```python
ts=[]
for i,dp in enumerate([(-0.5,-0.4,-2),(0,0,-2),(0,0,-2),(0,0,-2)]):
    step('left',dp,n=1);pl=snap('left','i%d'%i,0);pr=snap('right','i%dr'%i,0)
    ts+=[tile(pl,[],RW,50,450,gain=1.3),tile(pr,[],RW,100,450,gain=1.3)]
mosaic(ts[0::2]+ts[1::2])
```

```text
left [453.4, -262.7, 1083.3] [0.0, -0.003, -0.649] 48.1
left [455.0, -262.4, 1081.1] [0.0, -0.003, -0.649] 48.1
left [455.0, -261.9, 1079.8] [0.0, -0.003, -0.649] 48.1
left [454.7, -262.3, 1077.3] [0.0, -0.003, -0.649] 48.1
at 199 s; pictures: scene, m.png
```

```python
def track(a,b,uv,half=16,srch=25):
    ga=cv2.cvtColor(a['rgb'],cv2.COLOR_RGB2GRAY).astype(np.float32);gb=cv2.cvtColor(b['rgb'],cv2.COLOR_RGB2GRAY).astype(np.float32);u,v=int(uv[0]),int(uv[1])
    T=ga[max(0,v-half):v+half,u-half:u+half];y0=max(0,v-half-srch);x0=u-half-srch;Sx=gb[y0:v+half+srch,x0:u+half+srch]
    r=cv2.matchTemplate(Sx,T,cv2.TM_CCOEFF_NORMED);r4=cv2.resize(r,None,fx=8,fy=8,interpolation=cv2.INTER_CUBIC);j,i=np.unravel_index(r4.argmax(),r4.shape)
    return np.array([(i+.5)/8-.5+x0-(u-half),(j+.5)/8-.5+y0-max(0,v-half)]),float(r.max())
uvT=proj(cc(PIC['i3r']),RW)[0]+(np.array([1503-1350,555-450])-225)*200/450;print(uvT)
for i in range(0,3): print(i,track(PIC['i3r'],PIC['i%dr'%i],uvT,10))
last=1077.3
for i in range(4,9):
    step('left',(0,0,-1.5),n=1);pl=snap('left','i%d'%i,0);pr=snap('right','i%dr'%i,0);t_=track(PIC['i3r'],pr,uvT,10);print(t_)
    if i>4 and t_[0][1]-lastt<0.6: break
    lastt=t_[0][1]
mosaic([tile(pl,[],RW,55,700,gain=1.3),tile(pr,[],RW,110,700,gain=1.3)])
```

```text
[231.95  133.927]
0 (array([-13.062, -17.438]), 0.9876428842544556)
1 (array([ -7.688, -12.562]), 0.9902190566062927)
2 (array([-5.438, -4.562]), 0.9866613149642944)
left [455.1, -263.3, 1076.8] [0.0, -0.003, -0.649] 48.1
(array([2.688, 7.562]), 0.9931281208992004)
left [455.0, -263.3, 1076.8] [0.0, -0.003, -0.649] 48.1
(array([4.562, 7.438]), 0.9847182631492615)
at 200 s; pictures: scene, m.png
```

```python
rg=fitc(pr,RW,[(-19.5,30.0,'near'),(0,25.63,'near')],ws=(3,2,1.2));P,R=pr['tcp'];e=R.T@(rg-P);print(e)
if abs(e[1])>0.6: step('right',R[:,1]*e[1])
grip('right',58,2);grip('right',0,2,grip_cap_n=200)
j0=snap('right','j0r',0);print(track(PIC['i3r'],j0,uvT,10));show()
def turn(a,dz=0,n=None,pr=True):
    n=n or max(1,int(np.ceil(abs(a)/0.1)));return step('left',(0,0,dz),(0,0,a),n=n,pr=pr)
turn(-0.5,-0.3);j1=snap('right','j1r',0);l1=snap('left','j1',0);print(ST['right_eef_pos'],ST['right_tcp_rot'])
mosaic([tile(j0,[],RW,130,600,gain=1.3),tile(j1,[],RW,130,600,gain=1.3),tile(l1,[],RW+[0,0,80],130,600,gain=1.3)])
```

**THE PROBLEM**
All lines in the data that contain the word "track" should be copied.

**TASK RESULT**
def track(a,b,uv,half=16,srch=25):
for i in range(0,3): print(i,track(PIC['i3r'],PIC['i%dr'%i],uvT,10))
    step('left',(0,0,-1.5),n=1);pl=snap('left','i%d'%i,0);pr=snap('right','i%dr'%i,0);t_=track(PIC['i3r'],pr,uvT,10);print(t_)
j0=snap('right','j0r',0);print(track(PIC['i3r'],j0,uvT,10));show()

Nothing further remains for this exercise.